By YAMIN ZAKARIA
China is sitting on a mountain of money, whilst the US is sitting on a mountain of debt exceeding $14 trillion and 100% of its GDP. The Chinese are the largest foreign holder of the US federal debt with $1.2 trillion in treasuries, and in addition approximately two-thirds of $3.2 trillion in foreign exchange reserves is estimated to be in dollars. It is rational to expect the poor to get into debt, but not the rich, and certainly not the largest economy in the world. After the historic downgrading of the US government’s credit rating by Standard & Poor, China as the leading creditor raised concern, demanded that the US should “cure its addiction to debts” and “learn to live within its means”.
This is a strange paradox: China as a socialist nation has become wealthy using the Capitalist free market model, whereas the leading capitalist nation has gone into severe debt, as if they were managed by some inefficient communist regime. It is even more ironic that the capitalist US is in debt to socialist China.
Like an untreated disease, sustained debts can become fatal, and lead to bankruptcy. In ancient societies, bankruptcy meant enslavement to the creditor, one of the ways human chattels came into existence. However, it would be premature to predict the US going into bankruptcy at this stage. Nevertheless, just being in debt is a form of slavery, and given that the US upholds the values of ‘freedom’, it is surprising that successive governments have allowed the national debt to creep up over the years.
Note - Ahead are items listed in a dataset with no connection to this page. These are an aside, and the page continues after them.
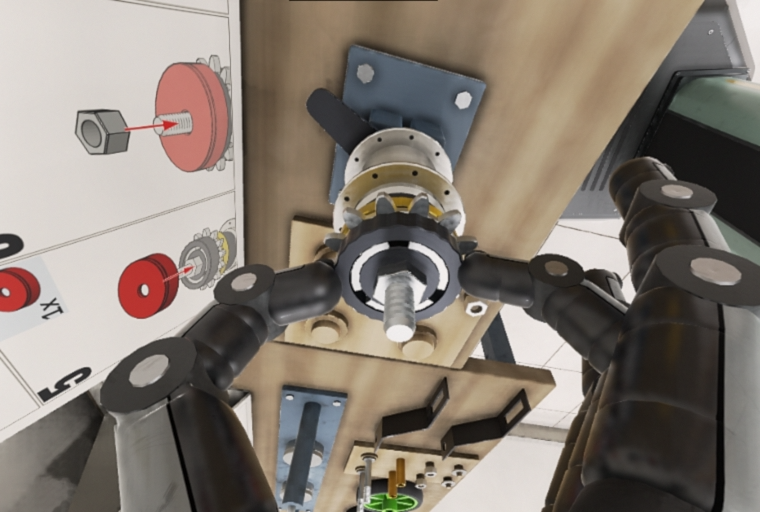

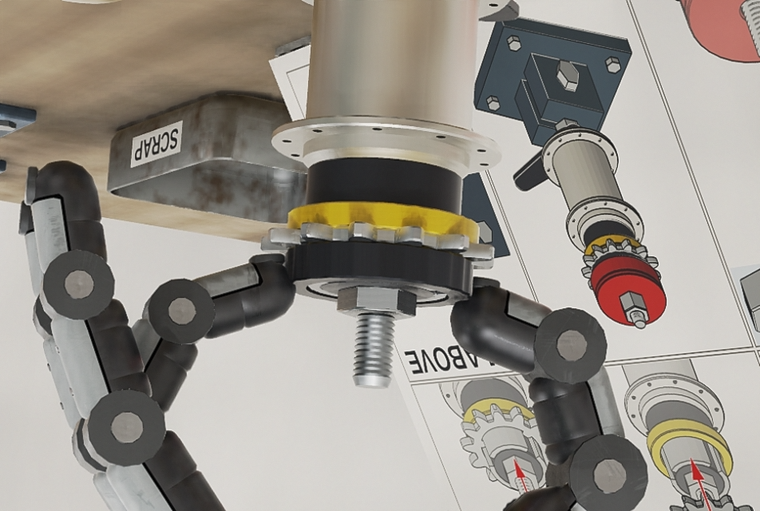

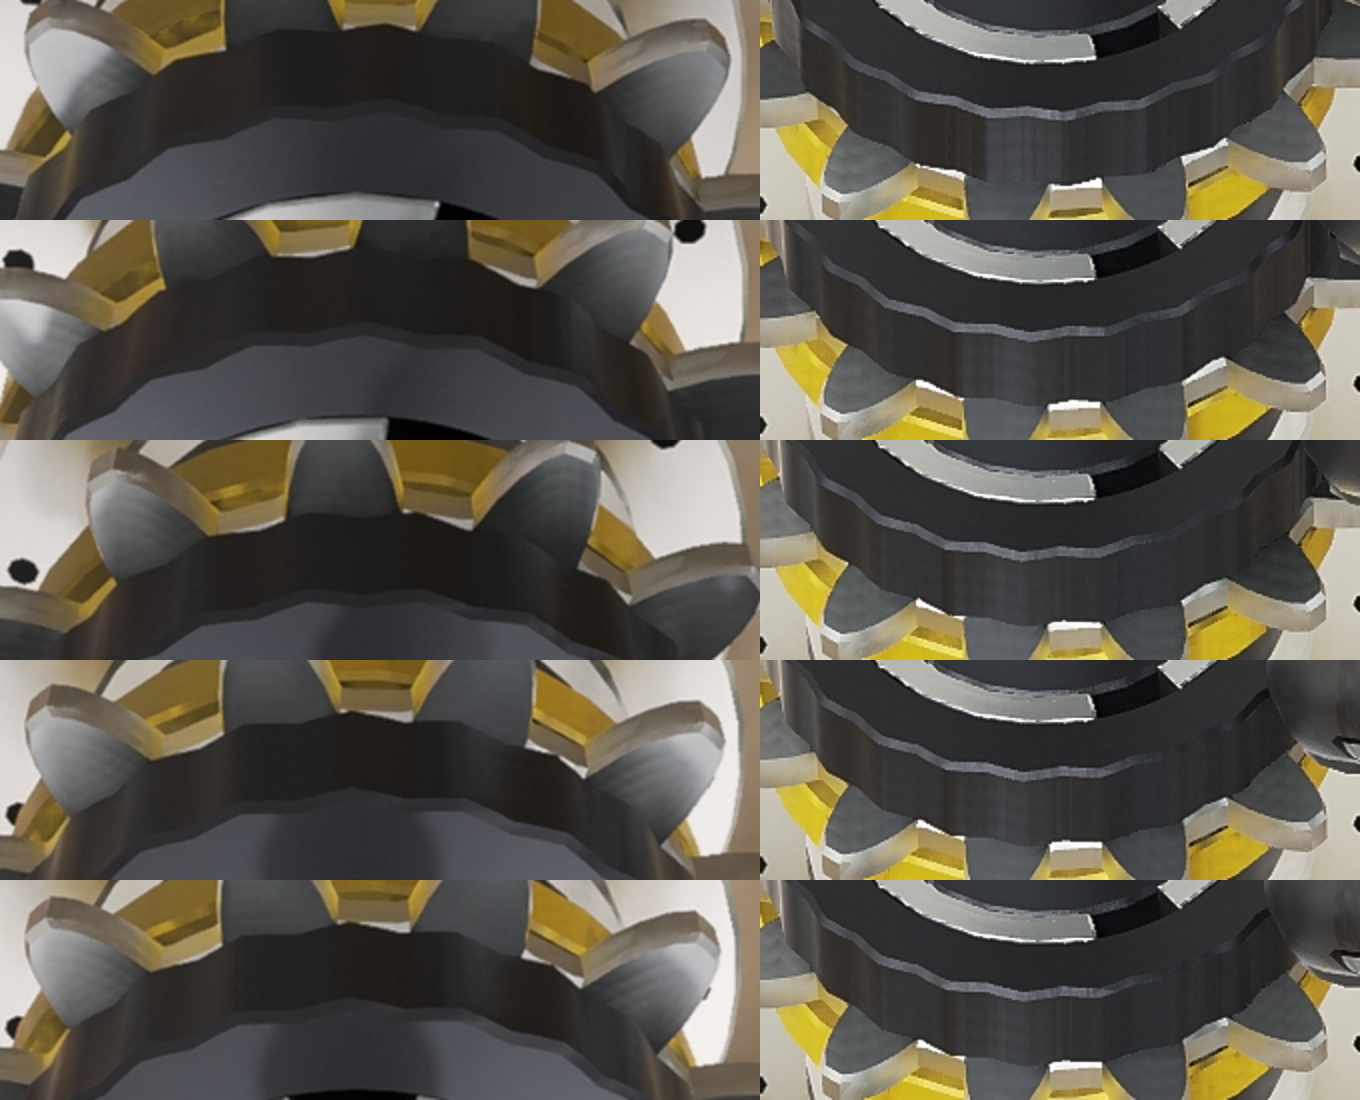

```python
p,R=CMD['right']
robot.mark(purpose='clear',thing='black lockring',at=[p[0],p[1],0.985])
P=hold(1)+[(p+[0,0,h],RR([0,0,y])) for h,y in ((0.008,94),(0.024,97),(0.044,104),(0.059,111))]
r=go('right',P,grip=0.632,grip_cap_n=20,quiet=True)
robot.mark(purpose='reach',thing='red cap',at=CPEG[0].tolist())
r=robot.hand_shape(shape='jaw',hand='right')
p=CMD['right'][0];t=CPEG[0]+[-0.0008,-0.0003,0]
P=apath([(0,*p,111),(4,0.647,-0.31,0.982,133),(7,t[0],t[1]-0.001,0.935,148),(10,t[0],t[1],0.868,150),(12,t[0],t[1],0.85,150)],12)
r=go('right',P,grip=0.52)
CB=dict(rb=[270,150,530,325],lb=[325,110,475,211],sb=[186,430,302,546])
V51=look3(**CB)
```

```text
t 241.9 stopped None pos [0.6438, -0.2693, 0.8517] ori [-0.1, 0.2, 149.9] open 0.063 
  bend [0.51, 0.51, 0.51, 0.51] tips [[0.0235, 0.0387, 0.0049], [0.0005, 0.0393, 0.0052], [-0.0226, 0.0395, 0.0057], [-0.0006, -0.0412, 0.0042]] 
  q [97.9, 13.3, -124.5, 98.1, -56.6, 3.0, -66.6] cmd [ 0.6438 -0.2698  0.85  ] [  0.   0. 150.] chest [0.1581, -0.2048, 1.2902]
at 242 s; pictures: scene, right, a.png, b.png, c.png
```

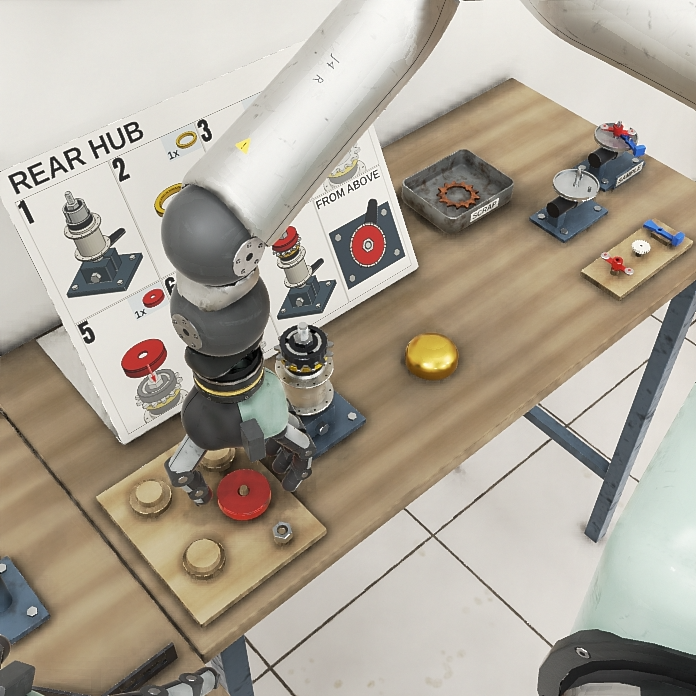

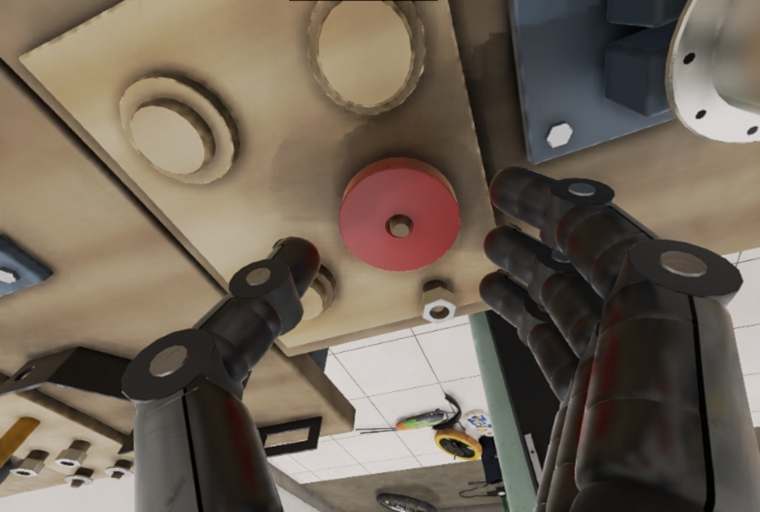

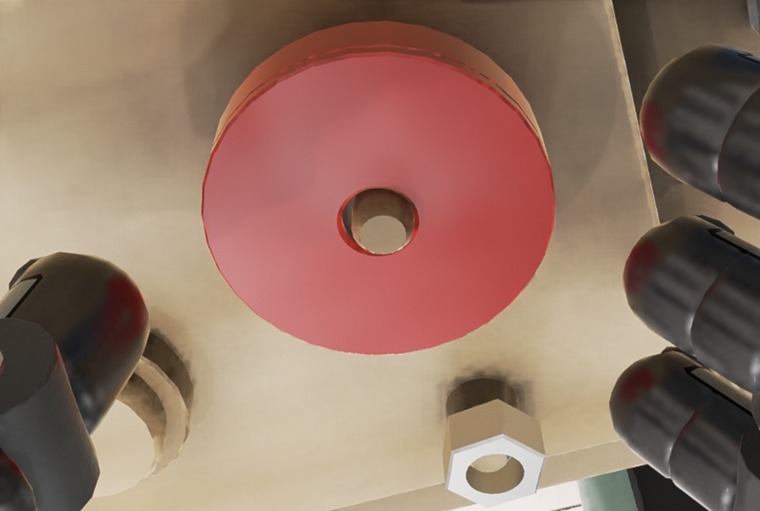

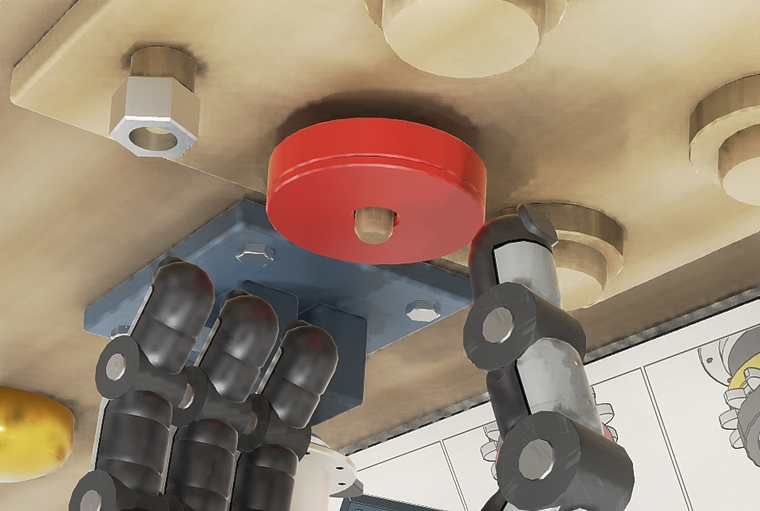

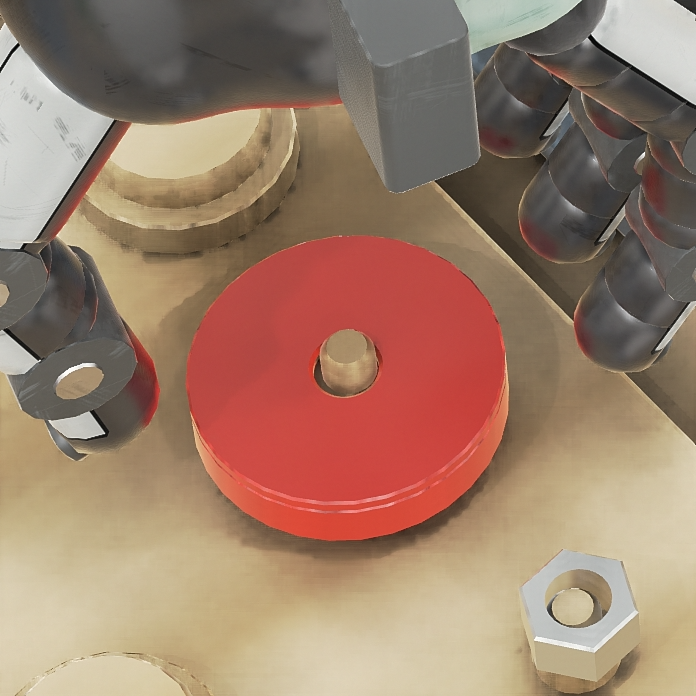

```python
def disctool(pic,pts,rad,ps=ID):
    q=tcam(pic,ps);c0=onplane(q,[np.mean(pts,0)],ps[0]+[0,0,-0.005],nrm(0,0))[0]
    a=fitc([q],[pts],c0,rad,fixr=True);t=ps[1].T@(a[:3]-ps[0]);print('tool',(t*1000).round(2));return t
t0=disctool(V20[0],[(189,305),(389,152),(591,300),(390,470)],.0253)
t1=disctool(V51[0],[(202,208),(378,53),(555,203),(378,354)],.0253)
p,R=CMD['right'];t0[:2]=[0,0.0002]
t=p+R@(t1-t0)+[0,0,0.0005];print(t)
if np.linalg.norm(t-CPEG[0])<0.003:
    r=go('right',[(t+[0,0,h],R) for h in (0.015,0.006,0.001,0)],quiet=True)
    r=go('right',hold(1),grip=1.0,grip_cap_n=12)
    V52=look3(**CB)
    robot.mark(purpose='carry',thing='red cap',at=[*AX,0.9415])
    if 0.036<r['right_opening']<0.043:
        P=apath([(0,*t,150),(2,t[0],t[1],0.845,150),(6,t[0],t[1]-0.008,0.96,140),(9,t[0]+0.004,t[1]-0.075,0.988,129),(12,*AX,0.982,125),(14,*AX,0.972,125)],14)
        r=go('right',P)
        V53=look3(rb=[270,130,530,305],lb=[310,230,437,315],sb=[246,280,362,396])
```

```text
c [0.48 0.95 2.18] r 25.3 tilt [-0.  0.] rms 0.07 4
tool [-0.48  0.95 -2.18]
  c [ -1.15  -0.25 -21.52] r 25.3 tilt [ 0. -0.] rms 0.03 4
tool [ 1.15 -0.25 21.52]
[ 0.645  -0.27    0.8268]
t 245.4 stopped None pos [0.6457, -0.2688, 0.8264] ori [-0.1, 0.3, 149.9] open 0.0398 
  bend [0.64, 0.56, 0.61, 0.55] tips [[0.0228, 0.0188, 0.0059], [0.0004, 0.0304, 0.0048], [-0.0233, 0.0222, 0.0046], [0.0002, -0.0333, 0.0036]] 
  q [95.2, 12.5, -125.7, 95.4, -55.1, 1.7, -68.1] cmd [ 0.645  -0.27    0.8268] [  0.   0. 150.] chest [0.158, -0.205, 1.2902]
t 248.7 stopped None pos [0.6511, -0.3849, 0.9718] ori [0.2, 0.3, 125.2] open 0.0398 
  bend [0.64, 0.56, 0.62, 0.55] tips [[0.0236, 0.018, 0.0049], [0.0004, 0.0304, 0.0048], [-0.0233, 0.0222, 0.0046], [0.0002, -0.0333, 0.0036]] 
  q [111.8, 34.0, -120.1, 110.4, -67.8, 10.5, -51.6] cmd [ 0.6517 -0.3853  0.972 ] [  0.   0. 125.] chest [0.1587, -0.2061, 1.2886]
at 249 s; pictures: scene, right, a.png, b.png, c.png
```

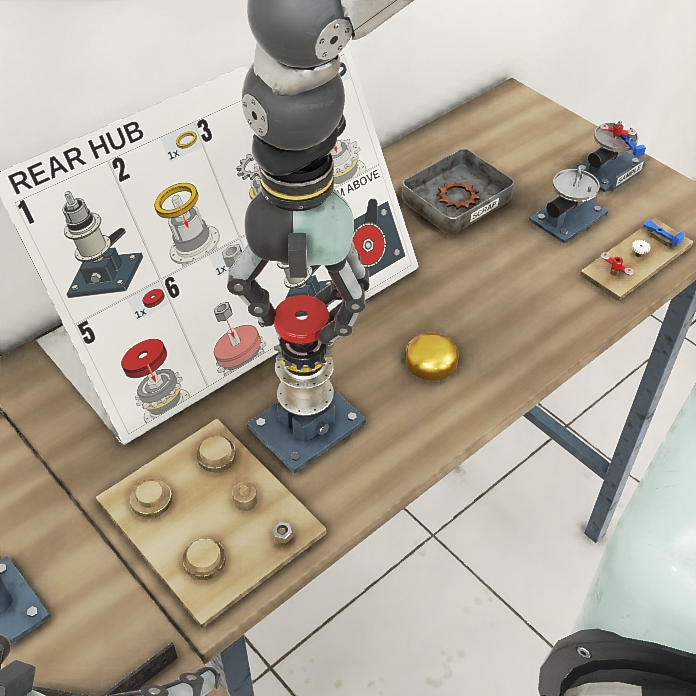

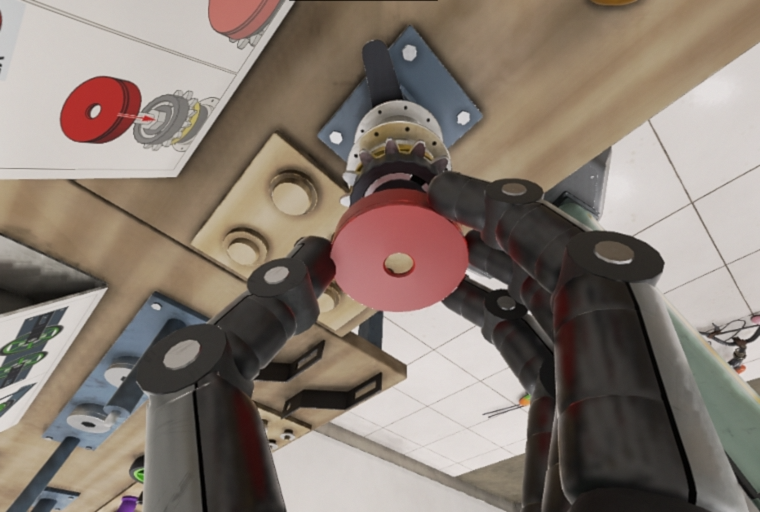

Whatever the causes of debt, the consequences are clear. For sure, the US cannot maintain its position as a superpower, unless it deals with this problem. They are forced to reduce government expenditure, and increase tax revenue through economic growth, which looks unlikely as the recent figures show the US economy is slowing down, dangerously heading towards another recession. The US is planning to cut its defence budget by $1 trillion. This is already visible; it has started to withdraw its troops from Iraq and Afghanistan, and has taken a backseat over Libya and Syria; an indication of its decline of power and influence in the region. Concurrently, other nations like China, India and Brazil continue to grow in strength, all experiencing economic and demographic growth. But, will this lead to the US being dislodged from its position as the sole super power. If so, will it mean a return to the bipolar world of the 20th century or the multipolar world of the 19th century?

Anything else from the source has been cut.